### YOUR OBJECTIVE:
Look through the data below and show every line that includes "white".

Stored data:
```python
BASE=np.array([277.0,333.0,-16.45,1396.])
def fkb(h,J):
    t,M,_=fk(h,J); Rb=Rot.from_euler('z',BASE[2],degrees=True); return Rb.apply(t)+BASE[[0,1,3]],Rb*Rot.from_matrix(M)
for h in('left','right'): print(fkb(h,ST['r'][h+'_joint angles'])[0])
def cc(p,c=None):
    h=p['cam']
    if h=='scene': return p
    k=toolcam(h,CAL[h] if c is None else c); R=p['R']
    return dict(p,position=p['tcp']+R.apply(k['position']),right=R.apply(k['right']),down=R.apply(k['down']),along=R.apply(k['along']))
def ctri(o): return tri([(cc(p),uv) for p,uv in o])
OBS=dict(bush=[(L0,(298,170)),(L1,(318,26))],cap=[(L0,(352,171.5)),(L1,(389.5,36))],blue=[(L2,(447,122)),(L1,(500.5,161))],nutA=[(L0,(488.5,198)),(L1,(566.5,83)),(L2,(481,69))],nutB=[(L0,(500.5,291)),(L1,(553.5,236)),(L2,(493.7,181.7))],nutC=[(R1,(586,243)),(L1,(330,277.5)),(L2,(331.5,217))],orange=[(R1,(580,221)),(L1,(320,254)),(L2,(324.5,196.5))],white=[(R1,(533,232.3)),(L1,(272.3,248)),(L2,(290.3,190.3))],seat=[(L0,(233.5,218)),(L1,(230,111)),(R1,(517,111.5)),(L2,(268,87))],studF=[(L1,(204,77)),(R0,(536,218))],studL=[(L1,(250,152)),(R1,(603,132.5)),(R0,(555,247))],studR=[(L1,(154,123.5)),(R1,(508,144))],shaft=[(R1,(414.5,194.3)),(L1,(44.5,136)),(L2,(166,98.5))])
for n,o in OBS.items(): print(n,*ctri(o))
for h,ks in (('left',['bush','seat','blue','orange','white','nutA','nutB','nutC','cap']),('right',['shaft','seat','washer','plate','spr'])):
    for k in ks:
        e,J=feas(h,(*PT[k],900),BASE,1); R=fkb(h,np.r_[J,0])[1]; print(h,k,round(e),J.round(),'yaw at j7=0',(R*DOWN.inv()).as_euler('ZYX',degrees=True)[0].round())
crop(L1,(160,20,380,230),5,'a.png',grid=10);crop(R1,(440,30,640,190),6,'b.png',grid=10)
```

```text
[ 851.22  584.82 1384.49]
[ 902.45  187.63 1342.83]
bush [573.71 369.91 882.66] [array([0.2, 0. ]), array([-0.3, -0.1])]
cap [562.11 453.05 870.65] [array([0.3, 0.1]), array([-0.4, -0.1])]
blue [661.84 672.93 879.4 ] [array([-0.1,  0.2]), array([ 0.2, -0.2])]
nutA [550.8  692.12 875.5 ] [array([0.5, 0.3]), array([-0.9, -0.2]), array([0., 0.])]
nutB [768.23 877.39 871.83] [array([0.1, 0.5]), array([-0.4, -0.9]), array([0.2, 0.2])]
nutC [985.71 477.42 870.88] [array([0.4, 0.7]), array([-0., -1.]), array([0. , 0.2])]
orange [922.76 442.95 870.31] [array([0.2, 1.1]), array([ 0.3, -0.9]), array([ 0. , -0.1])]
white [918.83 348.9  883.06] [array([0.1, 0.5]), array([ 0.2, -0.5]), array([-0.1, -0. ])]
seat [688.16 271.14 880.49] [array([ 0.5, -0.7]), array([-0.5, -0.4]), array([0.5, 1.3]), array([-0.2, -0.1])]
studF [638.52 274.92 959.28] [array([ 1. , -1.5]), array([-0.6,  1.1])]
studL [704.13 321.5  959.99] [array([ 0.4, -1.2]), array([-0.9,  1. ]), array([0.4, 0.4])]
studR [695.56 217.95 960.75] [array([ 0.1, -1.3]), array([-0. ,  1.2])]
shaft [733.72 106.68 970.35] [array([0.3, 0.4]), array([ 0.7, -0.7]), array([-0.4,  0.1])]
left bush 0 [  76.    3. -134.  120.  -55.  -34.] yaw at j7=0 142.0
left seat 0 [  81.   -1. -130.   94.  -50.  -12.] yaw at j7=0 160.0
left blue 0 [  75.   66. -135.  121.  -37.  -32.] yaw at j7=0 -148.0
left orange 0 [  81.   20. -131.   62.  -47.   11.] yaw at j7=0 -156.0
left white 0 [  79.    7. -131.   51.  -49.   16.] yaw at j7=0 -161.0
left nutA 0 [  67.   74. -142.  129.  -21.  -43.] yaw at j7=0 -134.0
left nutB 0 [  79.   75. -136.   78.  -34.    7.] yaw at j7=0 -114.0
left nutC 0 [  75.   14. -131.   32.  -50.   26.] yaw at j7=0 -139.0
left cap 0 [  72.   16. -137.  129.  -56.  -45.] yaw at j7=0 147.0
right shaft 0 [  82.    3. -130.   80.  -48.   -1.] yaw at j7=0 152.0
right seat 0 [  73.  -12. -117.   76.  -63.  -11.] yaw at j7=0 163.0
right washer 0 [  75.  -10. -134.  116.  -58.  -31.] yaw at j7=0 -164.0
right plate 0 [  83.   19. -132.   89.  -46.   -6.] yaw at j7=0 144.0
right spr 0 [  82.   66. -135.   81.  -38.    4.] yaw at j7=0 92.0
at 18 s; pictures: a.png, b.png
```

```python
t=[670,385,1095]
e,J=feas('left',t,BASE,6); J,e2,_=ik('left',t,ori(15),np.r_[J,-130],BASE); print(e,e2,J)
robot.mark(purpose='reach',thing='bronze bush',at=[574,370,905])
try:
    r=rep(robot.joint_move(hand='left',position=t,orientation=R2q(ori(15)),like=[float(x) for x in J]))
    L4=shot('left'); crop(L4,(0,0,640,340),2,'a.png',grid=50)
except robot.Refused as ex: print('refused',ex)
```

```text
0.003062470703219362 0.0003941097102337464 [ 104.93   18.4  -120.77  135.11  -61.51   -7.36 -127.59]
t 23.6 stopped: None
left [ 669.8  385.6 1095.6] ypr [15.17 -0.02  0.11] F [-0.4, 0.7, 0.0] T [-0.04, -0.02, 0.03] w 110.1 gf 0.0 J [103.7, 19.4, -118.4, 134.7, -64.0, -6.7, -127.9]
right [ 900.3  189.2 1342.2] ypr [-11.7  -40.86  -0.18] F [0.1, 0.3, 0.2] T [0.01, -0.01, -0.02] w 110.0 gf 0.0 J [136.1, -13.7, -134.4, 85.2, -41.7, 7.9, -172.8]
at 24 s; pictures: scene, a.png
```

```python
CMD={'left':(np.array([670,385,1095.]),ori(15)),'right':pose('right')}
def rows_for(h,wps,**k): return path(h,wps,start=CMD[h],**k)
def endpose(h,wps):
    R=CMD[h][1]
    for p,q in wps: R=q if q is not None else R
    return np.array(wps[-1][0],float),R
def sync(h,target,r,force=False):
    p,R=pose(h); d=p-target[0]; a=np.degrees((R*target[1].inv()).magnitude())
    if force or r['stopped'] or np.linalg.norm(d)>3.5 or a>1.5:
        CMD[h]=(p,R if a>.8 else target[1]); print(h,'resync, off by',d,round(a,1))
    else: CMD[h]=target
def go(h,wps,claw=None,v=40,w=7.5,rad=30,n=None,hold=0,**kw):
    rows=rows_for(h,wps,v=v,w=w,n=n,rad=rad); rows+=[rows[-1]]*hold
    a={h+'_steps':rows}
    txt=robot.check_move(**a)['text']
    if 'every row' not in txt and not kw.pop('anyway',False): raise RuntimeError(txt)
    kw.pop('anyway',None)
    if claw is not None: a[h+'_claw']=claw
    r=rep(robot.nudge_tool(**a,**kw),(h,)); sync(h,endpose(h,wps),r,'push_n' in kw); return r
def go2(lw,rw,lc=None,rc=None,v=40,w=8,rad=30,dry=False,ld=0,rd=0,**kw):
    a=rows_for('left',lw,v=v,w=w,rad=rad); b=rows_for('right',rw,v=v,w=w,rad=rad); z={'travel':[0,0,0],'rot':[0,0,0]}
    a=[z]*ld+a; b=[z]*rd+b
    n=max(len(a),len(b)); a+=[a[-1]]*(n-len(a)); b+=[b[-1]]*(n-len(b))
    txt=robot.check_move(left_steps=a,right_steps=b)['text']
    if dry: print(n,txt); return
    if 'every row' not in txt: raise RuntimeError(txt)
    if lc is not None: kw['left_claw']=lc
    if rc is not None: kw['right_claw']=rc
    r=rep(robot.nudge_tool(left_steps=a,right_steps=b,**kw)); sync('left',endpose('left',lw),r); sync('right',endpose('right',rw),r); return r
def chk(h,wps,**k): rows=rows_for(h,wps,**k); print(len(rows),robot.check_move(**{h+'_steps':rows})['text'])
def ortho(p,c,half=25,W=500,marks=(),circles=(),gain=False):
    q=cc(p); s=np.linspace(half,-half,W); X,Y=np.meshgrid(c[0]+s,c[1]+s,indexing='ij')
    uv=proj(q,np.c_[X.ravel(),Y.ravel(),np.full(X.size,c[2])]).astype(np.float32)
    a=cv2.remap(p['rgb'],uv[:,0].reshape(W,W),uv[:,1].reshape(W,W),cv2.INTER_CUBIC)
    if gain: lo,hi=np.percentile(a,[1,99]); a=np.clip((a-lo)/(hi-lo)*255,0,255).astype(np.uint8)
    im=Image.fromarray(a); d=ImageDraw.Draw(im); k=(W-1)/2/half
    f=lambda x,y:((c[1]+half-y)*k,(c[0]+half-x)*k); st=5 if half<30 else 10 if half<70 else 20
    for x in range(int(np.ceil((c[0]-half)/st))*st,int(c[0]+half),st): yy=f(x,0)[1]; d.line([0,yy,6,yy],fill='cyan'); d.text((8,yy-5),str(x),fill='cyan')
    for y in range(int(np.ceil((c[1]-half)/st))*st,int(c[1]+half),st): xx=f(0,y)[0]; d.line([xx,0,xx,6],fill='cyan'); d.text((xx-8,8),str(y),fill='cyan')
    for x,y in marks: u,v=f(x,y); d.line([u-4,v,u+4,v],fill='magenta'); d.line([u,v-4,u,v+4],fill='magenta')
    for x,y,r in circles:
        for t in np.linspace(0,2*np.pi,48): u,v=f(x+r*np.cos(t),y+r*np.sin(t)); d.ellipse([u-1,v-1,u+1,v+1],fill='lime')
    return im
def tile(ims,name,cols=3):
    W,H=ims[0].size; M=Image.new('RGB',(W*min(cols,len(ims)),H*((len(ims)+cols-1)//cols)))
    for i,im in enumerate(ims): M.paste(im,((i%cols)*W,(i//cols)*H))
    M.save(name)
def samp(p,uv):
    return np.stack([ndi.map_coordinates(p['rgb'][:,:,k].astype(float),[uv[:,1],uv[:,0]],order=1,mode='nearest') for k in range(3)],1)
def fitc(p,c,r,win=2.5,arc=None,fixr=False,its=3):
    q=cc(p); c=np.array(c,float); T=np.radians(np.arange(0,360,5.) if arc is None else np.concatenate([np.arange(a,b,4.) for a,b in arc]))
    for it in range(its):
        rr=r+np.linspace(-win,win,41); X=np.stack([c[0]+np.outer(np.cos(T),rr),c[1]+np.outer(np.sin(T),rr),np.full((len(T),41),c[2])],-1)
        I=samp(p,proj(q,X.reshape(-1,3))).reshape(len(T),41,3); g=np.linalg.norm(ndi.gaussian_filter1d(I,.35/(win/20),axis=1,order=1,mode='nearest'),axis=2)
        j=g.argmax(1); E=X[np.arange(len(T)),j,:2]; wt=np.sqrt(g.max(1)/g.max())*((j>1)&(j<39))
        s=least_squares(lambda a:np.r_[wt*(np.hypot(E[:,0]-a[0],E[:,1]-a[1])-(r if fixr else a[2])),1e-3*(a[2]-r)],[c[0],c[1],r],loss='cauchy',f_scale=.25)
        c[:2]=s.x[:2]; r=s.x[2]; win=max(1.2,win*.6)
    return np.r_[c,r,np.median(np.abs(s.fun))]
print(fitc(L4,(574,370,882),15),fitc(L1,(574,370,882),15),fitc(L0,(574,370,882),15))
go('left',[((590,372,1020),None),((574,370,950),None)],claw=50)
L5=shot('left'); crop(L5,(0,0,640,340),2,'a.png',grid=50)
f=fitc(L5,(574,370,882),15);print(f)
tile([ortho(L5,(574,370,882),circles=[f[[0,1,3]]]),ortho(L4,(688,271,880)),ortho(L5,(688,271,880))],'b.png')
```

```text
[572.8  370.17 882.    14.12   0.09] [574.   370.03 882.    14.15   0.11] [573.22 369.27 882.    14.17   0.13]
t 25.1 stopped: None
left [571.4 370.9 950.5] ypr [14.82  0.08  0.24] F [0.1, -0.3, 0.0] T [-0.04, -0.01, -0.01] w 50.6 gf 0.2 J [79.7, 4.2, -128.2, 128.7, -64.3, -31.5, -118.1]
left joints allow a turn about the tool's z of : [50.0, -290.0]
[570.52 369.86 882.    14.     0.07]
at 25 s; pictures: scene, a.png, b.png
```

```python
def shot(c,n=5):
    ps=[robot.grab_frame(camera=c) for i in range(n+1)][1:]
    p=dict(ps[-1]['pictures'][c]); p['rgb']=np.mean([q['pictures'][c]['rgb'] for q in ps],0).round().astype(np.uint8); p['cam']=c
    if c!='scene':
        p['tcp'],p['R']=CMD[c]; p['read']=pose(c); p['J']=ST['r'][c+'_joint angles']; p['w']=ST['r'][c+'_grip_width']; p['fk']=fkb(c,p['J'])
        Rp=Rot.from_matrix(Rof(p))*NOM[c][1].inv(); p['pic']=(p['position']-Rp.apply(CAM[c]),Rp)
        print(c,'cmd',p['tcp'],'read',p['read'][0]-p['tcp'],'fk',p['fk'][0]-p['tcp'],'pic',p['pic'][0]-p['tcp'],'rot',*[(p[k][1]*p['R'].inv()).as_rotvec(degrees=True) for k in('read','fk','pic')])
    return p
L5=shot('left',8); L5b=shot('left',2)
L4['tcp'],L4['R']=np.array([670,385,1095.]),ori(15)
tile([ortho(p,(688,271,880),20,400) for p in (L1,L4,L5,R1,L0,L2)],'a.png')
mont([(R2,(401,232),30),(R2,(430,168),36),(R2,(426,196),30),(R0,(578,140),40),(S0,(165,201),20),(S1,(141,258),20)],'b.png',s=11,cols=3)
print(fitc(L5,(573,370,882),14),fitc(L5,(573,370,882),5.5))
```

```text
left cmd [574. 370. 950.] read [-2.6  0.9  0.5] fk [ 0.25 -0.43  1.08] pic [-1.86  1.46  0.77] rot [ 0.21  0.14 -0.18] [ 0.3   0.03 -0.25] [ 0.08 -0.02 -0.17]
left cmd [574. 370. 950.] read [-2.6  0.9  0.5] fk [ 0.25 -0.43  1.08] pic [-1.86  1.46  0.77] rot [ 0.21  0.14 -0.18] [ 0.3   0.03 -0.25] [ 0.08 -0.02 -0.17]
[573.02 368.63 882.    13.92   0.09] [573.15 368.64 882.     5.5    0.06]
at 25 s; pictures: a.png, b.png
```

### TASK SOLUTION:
OBS=dict(bush=[(L0,(298,170)),(L1,(318,26))],cap=[(L0,(352,171.5)),(L1,(389.5,36))],blue=[(L2,(447,122)),(L1,(500.5,161))],nutA=[(L0,(488.5,198)),(L1,(566.5,83)),(L2,(481,69))],nutB=[(L0,(500.5,291)),(L1,(553.5,236)),(L2,(493.7,181.7))],nutC=[(R1,(586,243)),(L1,(330,277.5)),(L2,(331.5,217))],orange=[(R1,(580,221)),(L1,(320,254)),(L2,(324.5,196.5))],white=[(R1,(533,232.3)),(L1,(272.3,248)),(L2,(290.3,190.3))],seat=[(L0,(233.5,218)),(L1,(230,111)),(R1,(517,111.5)),(L2,(268,87))],studF=[(L1,(204,77)),(R0,(536,218))],studL=[(L1,(250,152)),(R1,(603,132.5)),(R0,(555,247))],studR=[(L1,(154,123.5)),(R1,(508,144))],shaft=[(R1,(414.5,194.3)),(L1,(44.5,136)),(L2,(166,98.5))])
for h,ks in (('left',['bush','seat','blue','orange','white','nutA','nutB','nutC','cap']),('right',['shaft','seat','washer','plate','spr'])):
white [918.83 348.9  883.06] [array([0.1, 0.5]), array([ 0.2, -0.5]), array([-0.1, -0. ])]
left white 0 [  79.    7. -131.   51.  -49.   16.] yaw at j7=0 -161.0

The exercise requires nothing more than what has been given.